Les explicó lo que tenían que hacer. Dieron la vuelta a Grímur, lo colocaron sobre una manta y arrastraron el cuerpo hacia la entrada. Se alejaron un buen trecho de la casa y Símon se aprestó a excavar un hoyo. Durante el día había aclarado el tiempo, pero ahora volvía a llover, una fría y espesa lluvia de invierno. La tierra no estaba demasiado helada. Símon utilizó un hacha para romper el hielo y a las dos horas de cavar arrastraron el cadáver hasta allí y lo dejaron al borde del agujero.

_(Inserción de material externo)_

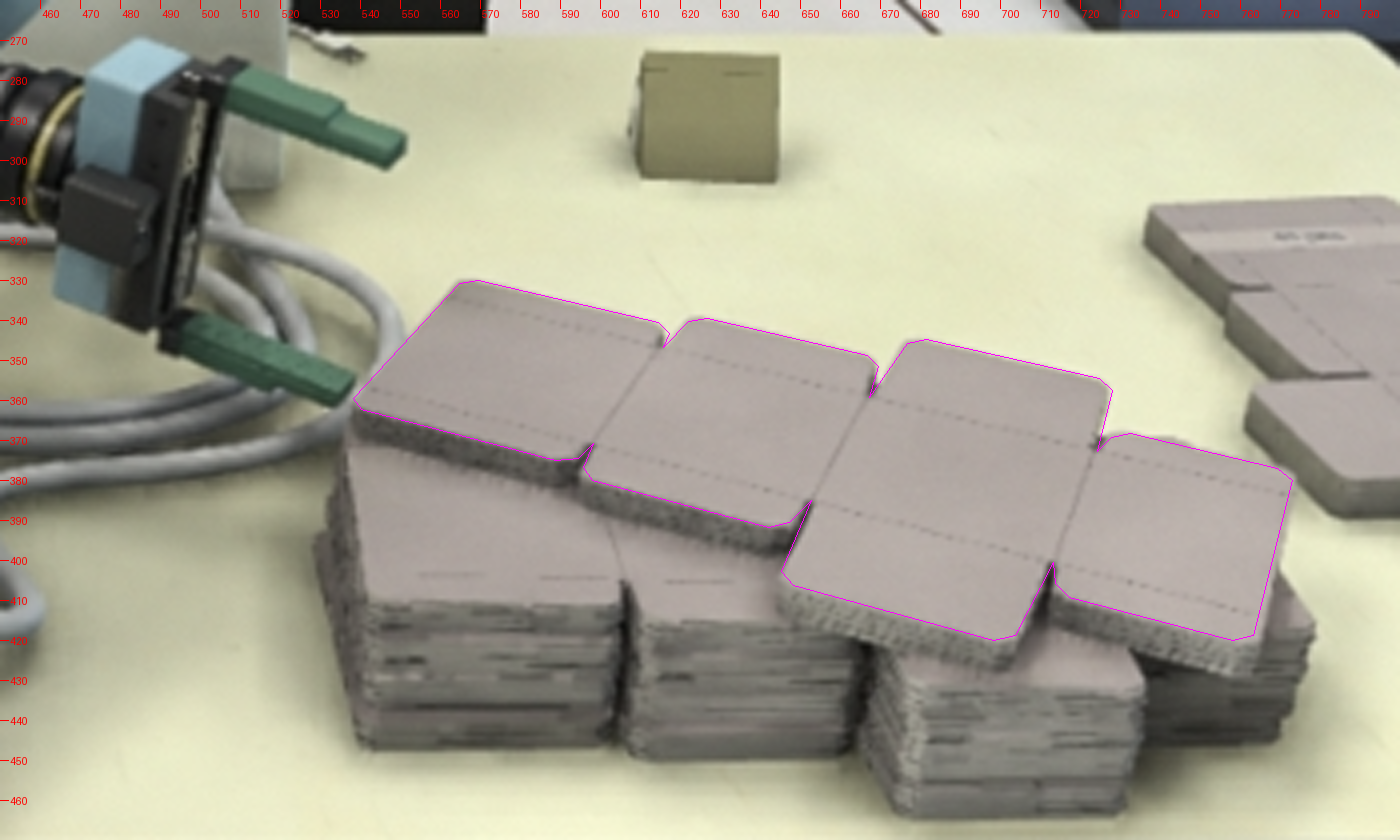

Pasaron la manta por encima de la fosa, dejaron caer el cuerpo y tiraron de la manta. El cuerpo cayó en el agujero de tal forma que el brazo izquierdo se quedó levantado, pero ni Símon ni su madre tuvieron valor para tocarlo.

La madre regresó a la casa arrastrando los pies y cogió al niño, lo sacó a la fría lluvia y lo puso encima del cadáver.

Estaba a punto de hacer la señal de la cruz sobre la tumba, pero se detuvo.

—No existe —dijo.

Luego empezó a echar paletadas de tierra al agujero. Símon estaba al lado de la tumba viendo caer la húmeda tierra negra sobre los cuerpos, que desaparecían poco a poco. Mikkelína se había puesto a ordenar la cocina. A Tómas no se le veía por ningún sitio.